Following the redesign in 1986, the coat of arms was used more frequently alongside the main logo. Some examples include:
- In the BBC's "virtual" news set, used between 13 April 1993 and 9 May 1999, much of what was seen was computer generated using Silicon Graphics systems. The titles opened to the BBC News logo overlaid on the spinning globe. The shot widened to include the whole coat of arms and finally the whole set, of which only the newsreaders and parts of the desk were real. The coat of arms, studio lights, floor and the majority of the desk were all computer generated.
- The generic BBC News titles prior to 1993 used a transmitter as its icon, similar to that used on the coat of arms.
- The coat of arms featured on flags from BBC studios, and on signage for the studios themselves.

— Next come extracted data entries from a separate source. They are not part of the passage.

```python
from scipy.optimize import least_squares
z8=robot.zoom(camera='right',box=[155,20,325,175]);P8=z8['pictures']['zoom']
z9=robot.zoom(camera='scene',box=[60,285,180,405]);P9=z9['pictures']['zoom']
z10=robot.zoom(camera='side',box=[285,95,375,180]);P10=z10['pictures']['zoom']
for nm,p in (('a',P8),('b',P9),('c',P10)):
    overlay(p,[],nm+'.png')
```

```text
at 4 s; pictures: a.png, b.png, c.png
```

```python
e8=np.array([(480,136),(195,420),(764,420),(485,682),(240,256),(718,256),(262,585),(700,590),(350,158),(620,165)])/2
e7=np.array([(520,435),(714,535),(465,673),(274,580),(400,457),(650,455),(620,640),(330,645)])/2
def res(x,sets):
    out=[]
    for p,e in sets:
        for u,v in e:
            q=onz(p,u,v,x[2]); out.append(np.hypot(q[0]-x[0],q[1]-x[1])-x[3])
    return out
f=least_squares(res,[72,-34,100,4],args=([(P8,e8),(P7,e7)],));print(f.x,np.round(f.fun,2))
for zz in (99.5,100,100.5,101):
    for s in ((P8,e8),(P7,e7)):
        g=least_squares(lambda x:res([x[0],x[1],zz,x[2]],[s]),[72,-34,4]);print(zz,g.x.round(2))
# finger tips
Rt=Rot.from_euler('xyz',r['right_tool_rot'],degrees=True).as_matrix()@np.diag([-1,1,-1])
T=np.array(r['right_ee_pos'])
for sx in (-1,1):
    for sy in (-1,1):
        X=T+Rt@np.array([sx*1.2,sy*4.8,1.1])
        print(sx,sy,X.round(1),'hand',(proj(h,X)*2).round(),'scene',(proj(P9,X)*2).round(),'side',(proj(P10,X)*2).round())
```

- The BBC outtakes programme Auntie's Bloomers featured a set of large shelves with tape records, dusty corners and industrial lift shafts, meant to represent the BBC Archives. The centre of this set is Terry Wogan's desk where he provides his commentary. The floor in this central section features a large version of the coat of arms.
- The coat of arms featured in publications, including back covers and on the spines of books.

The coat of arms has since largely been superseded by the BBC blocks logo from 1997. It has not been abandoned by the corporation, but no longer appears on programmes or prominently in BBC publications, buildings or other locations.

==Badge==
The BBC was also granted a heraldic badge of: A Thunderbolt proper thereon a Pellet inscribed with the letters BBC Or.